Editor’s Note: This article is adapted from a presentation that Mr. Avellanet made in a webcast on April 7, 2011. This program is available here.
Data integrity is critical to regulatory compliance, and the fundamental reason for 21 CFR Part 11. This article outlines and summarizes strategies and requirements.
First you must understand what FDA requires in terms of data integrity, and what the real-world costs are, whether you are taking proactive or reactive steps. FDA uses the acronym ALCOA to define its expectations of electronic data. The “l” originally stood for legible, which dates back to the time when FDA was dealing with scanned documents. I’ve updated it to “long lasting.”
In addition, this is the definition of data integrity that FDA uses for internal training: “Data are of high quality if they are fit for their intended uses in operations, decision-making and planning . . . as data volume increases, the question of internal consistency within data becomes paramount….”
Following are the regulations that are critical to pharma and biopharma manufacturing.
• 21 CFR 11
• 21 CFR 58
• 21 CFR 201
• 21 CFR 202 & 203
• 21 CFR 210
• 21 CFR 211
• 21 CFR 600 (biologics only)
• 21 CFR 601 (biologics only)
• 21 CFR 610 (biologics only)
• 21 CFR 820 (combo devices only)
• 21 CFR 803 (combo devices only)
• 21 CFR 806 (combo devices only)
• Application Integrity Policy (AIP)
The Application Integrity Policy is what FDA pulls up when it has questions about a manufacturer’s electronic data. Note that electronic information includes everything, such as emails, adverse events reports, complaints, batch records, quality control records—everything that’s stored electronically.
When FDA invokes the AIP, the Agency is, in effect, saying, “We have concerns. We want to review everything this company has submitted, whether an additional application request, or request for a change in manufacturing.” If FDA invokes this policy, you can expect an inspection. Not only will you have an inspection, but that inspection will focus closely on how you are controlling electronic records—i.e., it will focus on Part 11.
What Warning Letters Tell Us
Some excerpts from FDA Warning Letters from a few years ago provide a better understanding of what the Agency is driving at with data integrity.

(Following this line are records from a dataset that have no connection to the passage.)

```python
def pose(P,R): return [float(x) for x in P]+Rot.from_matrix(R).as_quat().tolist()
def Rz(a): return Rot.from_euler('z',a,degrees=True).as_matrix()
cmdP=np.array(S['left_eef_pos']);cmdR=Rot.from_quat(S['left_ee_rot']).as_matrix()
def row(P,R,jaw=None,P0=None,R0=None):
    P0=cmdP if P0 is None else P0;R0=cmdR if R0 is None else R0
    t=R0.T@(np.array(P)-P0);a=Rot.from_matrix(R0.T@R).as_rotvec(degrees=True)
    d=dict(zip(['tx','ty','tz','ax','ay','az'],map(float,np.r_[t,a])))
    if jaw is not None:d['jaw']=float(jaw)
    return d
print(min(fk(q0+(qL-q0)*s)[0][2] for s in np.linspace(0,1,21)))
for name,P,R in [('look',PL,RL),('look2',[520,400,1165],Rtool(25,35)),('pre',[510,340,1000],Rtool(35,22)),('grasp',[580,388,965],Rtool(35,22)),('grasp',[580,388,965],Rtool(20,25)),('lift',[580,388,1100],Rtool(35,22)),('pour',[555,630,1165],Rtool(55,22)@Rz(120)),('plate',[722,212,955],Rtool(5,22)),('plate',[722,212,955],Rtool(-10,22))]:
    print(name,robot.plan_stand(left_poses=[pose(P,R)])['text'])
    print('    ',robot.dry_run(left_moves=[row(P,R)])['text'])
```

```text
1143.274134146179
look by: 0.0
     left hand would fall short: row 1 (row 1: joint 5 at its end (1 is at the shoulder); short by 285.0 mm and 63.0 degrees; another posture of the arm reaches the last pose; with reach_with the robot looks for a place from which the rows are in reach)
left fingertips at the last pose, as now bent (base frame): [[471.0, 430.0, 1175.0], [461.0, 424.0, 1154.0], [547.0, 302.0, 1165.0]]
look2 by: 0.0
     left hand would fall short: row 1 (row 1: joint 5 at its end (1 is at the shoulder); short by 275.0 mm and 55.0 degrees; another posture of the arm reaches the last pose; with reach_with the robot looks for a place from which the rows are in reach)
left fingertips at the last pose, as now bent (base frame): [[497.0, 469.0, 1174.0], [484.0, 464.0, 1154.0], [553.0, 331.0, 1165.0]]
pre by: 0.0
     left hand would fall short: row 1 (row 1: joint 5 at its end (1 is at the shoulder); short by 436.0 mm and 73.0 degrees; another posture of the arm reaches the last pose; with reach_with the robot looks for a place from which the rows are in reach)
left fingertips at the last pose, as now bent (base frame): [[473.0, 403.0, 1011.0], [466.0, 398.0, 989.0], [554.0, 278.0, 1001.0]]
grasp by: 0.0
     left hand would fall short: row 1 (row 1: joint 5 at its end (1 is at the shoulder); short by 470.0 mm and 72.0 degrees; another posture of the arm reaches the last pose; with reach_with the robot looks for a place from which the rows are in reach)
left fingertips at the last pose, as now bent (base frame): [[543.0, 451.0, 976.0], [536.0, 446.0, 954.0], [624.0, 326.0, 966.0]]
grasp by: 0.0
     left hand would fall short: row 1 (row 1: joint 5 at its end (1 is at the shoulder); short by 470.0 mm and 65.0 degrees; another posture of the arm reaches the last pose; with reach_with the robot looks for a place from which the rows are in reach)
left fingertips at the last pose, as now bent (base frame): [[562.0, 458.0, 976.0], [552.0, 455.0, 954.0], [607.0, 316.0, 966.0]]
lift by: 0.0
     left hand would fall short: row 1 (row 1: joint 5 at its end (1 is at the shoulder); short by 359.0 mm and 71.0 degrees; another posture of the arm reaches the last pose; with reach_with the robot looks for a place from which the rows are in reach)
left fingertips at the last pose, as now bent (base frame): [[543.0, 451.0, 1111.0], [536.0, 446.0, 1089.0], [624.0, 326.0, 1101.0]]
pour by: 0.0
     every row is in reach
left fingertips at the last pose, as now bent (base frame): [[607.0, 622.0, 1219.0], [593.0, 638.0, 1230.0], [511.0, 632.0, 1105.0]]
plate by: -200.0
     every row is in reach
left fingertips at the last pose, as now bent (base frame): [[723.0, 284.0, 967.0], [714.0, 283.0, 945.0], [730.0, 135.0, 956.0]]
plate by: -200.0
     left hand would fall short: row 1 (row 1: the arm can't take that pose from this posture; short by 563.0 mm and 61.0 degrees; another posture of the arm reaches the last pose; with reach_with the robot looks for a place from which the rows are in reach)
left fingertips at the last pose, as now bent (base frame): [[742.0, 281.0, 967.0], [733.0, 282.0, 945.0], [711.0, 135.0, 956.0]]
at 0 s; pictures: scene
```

• January 2008: “It was observed that the data stored on the computer can be deleted, removed, transferred, renamed or altered [without control].”
• April 2008: “There is no audit trail or log of data changes that are made to the information in the database. Data cannot be verified against source records, since such records are not maintained.”
In such cases, data can’t be verified because the original source records (e.g., certificate of analysis) have been scanned in and then thrown away. As a result, I have no way of knowing whether or not this is the original. Anyone can go into Adobe and change the record. Thus, FDA says, you have no tracking or controls on this, so we cannot rely on it.
Below are excerpts from some more recent Warning Letters, from last year. Note the focus on record accuracy:
• May 2010: “Your firm failed to check the accuracy of the input to and output from the computer or related systems of formulas or other records or data and establish the degree and frequency of input/output verifications.”
• April 2010: “Your firm's laboratory analysts have the ability to access and delete raw chromatographic data . . . Due to this unrestrictive access, there is no assurance that laboratory records and raw data are accurate and valid.”
In the last example, FDA says there is no assurance of accuracy or validity. . . . The Agency has to stand in for the public, and cannot trust the data.
What the Agency is driving with Part 11 is the need for data to be trustworthy. Here are some of the questions that FDA inspectors are trained to ask about data control. They are all framed in common sense:
• Are original data entered directly into an electronic record at the time of collection or are data transcribed from paper records into an electronic record?
• Are there edit checks and data logic checks for acceptable ranges of values?
• How are the data secured in case of disasters, e.g., power failure? Are there contingency plans and backup files?
• Are there controls in place to prevent, detect, and mitigate effects of computer viruses on data and software?
• Are there records of critical computerized systems maintenance?
• Are there written procedures (SOPs and guidelines) to assure the integrity of safety and efficacy data?
• Are there records describing the names of authorized personnel, their titles, and a description of their access privileges to the data?
• How are the data transmitted from the firm to/from its suppliers?
Remember that Part 11 was introduced quite a while ago, before FDA could envision computing’s limits. Today, Apple’s iPhone contains more computing power than all of the computers worldwide in 1990. Remember that regulators are not concerned with technology integrity, but rather record integrity.